To understand why this is one of the toughest jobs, one has to understand the paradox called India.

Why Narendra Modi has the toughest job in the world
Narendra Modi

On Monday evening while watching television, my son pointed at the blaring headline ‘Parliament Adjourned’ and asked me, "Why is the same news played out everyday?" It took me back to my childhood and the first memory of a similar newspaper headline in a local Bhopal newspaper. A lot has changed since then and yet, nothing has changed in so many years. In the debates, every politician says he respects democracy. Yet, our democracy is dysfunctional, crippled and abused. 

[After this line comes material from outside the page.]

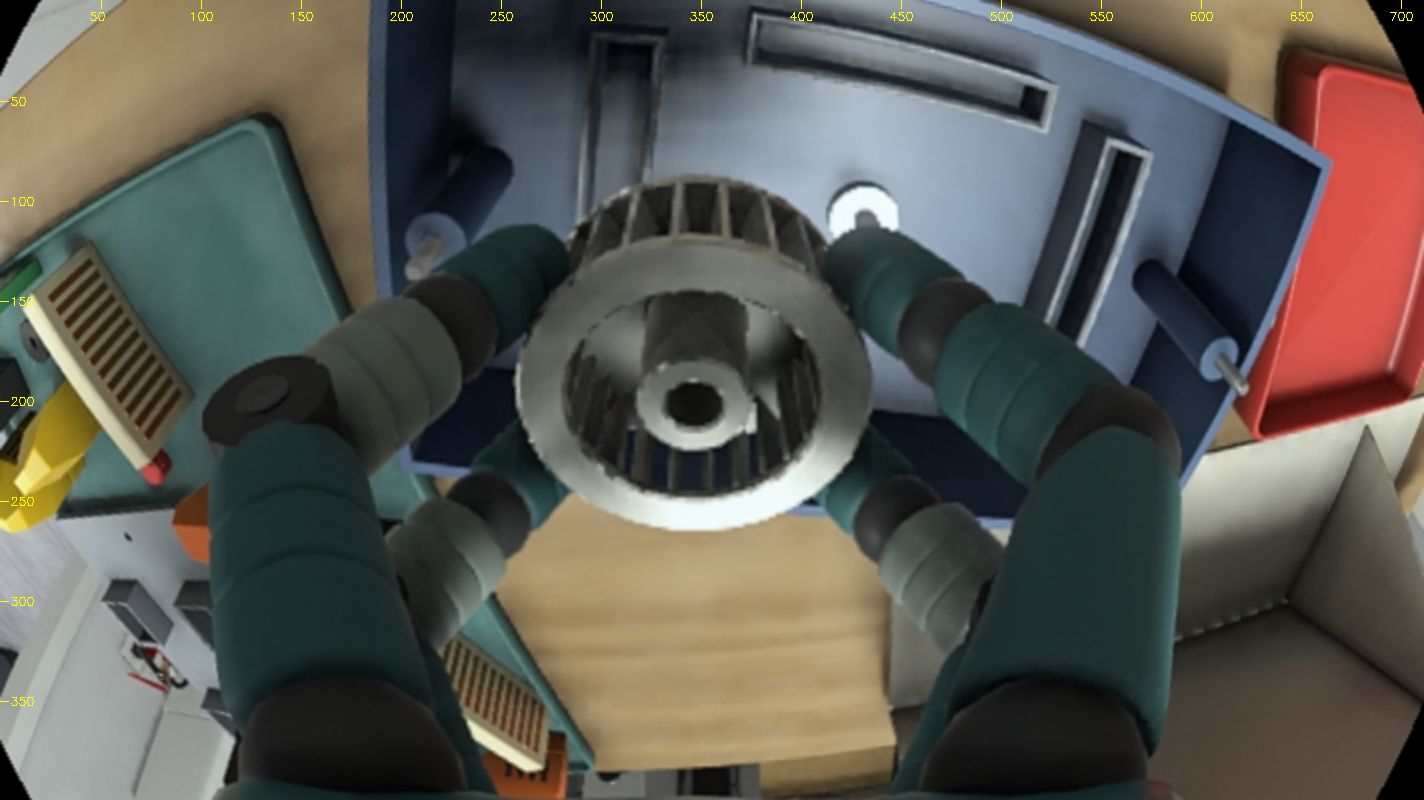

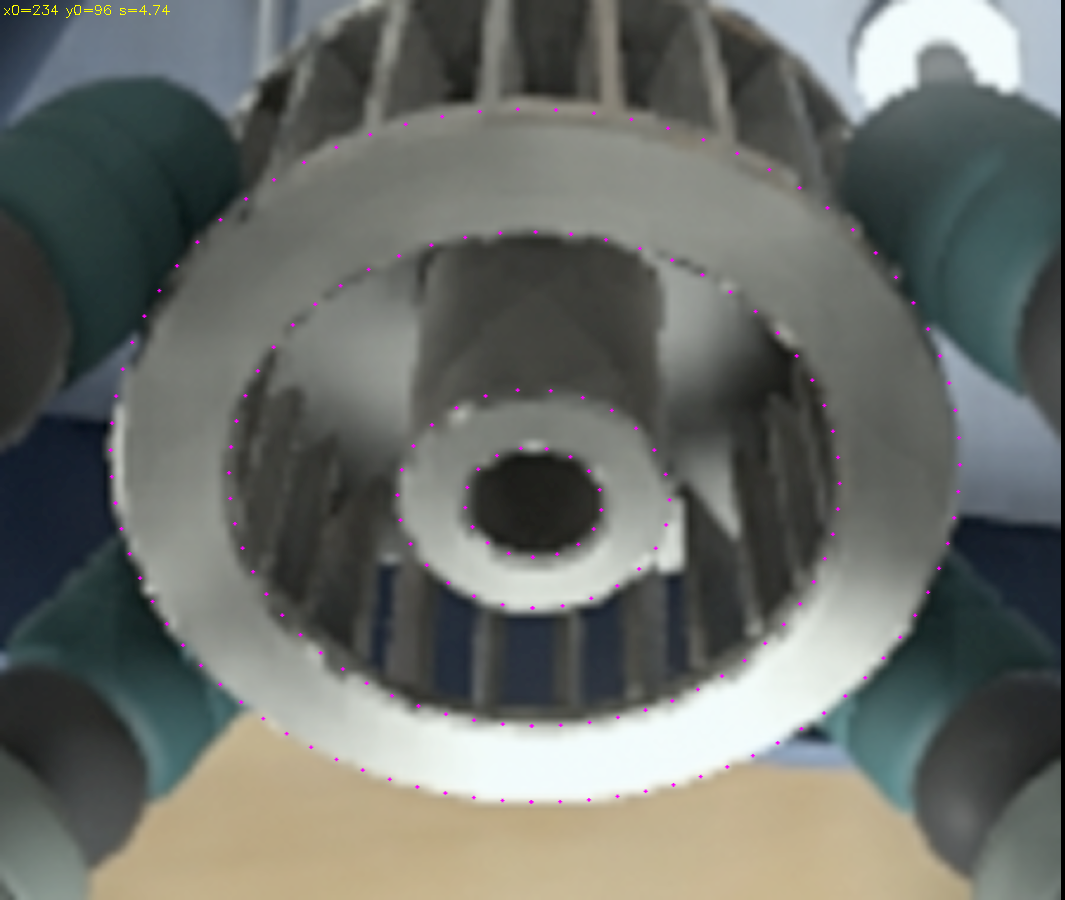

When Modi came up with his ‘development vision’, people voted him to be the CEO of the country. To understand why this is one of the toughest jobs, one has to understand the paradox called India. The discrepancy between Modi’s promised India and his inherited India is so huge, it’s depressing. 

First, let's admit that we are an uneducated, underprivileged, deprived and poor society with huge regional, social, economic and political disparities. We have seen a democracy run by families, fundamentalists, anarchists and sometimes, even by criminals. We have a democracy where for 60 years, barring a few occasions, voters couldn’t decide on the CEO of their country. The unofficial leader of the earlier ruling party was more powerful than the official leader. If someone else, who had no mandate, could dictate the then Prime Minister - the leader of the country - then the hypothesis that we are a democracy is just an illusion.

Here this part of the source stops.